- Born: Iveta Staša 9 June 1976 (age 50) Riga, Latvia

Curling career
- World Championship appearances: 3 (2010, 2013, 2019)
- World Mixed Doubles Championship appearances: 2 (2008, 2009)
- European Championship appearances: 11 (2002, 2003, 2005, 2008, 2009, 2012, 2014, 2016, 2017, 2018, 2019)

= Iveta Staša-Šaršūne =

Latvian curler (born 1976)

Iveta Staša-Šaršūne (born 9 June 1976) is a Latvian curler from Riga, Latvia.

==Career==
Staša-Šaršūne skipped the Latvian team at three World Women's Curling Championships. At the 2010 Ford World Women's Curling Championship in Swift Current, Canada, her team placed last with a 1-10 record.
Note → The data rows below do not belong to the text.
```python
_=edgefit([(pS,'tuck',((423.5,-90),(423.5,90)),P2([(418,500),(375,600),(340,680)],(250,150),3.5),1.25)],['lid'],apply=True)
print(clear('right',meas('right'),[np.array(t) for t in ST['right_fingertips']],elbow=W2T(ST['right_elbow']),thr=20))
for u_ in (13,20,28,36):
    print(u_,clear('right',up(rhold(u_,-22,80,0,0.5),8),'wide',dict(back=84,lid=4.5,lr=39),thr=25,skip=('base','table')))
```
At the 2013 World Women's Curling Championship at home in Riga, Latvia, she did not improve her ranking, placing last once again with the same record as in 2010. In 2019, she placed last once again, this time with a 1-11 record at the 2019 World Women's Curling Championship in Silkeborg, Denmark. Her best finish at the European Curling Championships was in 2018 in Tallinn, Estonia where her team placed fifth with a 4-5 record, including defeating higher-ranked Scotland and Eve Muirhead.

She is currently one of the coaches of the Latvian women's junior team.